Es gibt einige Plottwists, bei denen die Autorin meiner Meinung nach sehr in die Klischeekiste gegriffen hat. Mich würde es doch sehr wundern, wenn sie damit irgendwen überraschen konnte. Ich hätte mir etwas weniger subtiles und vorhersehbares gewünscht. Die Handlung ist ansonsten teilweise etwas unlogisch und plump. Zum größten Teil aber okay, nur eben total vorhersehbar und deshalb auch etwas langatmig.

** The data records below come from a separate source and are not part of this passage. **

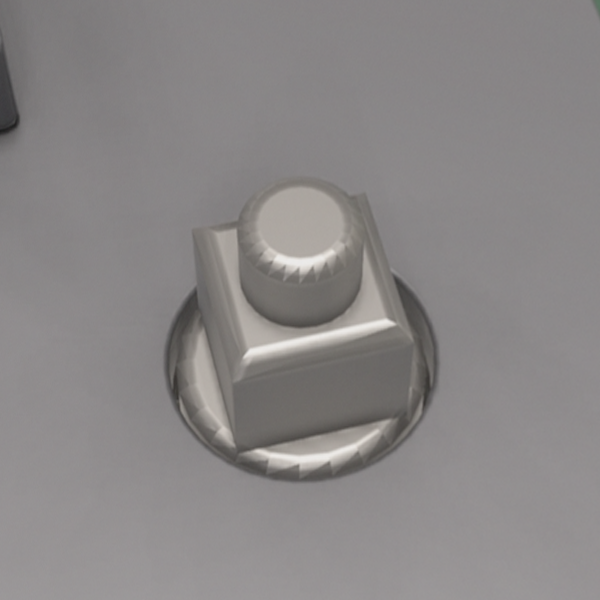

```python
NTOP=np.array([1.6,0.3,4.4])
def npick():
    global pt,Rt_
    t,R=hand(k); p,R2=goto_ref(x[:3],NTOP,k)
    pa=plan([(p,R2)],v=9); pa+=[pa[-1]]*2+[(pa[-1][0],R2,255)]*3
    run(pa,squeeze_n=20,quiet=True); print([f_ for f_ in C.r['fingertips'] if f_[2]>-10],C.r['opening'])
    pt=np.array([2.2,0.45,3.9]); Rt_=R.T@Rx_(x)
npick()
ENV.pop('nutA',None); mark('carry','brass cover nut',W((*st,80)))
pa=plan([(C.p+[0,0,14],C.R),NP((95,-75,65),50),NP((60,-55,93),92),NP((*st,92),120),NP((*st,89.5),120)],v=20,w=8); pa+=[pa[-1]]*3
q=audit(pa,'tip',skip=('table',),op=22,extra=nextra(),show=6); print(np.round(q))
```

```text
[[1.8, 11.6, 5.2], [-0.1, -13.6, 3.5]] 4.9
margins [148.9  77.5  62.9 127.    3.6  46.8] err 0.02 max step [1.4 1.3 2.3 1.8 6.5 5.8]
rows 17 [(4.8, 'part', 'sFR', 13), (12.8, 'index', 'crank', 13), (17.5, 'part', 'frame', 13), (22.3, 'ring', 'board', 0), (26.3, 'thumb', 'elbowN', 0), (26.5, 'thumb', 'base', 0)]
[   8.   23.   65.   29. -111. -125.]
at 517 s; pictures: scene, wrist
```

Die Charaktere waren mir am Anfang sympathisch, was über die Zeit hinweg leider abnahm. Vor allem bei Lisavet. Meist konnte ich ihre Zerissenheit schon spüren, aber öfter auch Handlungen nicht wirklich gut nachvollziehen und fand sie teilweise sehr egoistisch. Amelia konnte mir ebenfalls nicht besonders ans Herz wachsen, dafür hat man sie zu wenig kennengelernt und ich fand sie öfter zu naiv.

Die vielen begeisterten Stimmen und die Vergleiche mit der Mitternachtsbibliothek kann ich persönlich leider nicht nachvollziehen. Für mich war das Buch in Ordnung, aber mehr auch nicht. Ich würde es deshalb nicht unbedingt weiterempfehlen.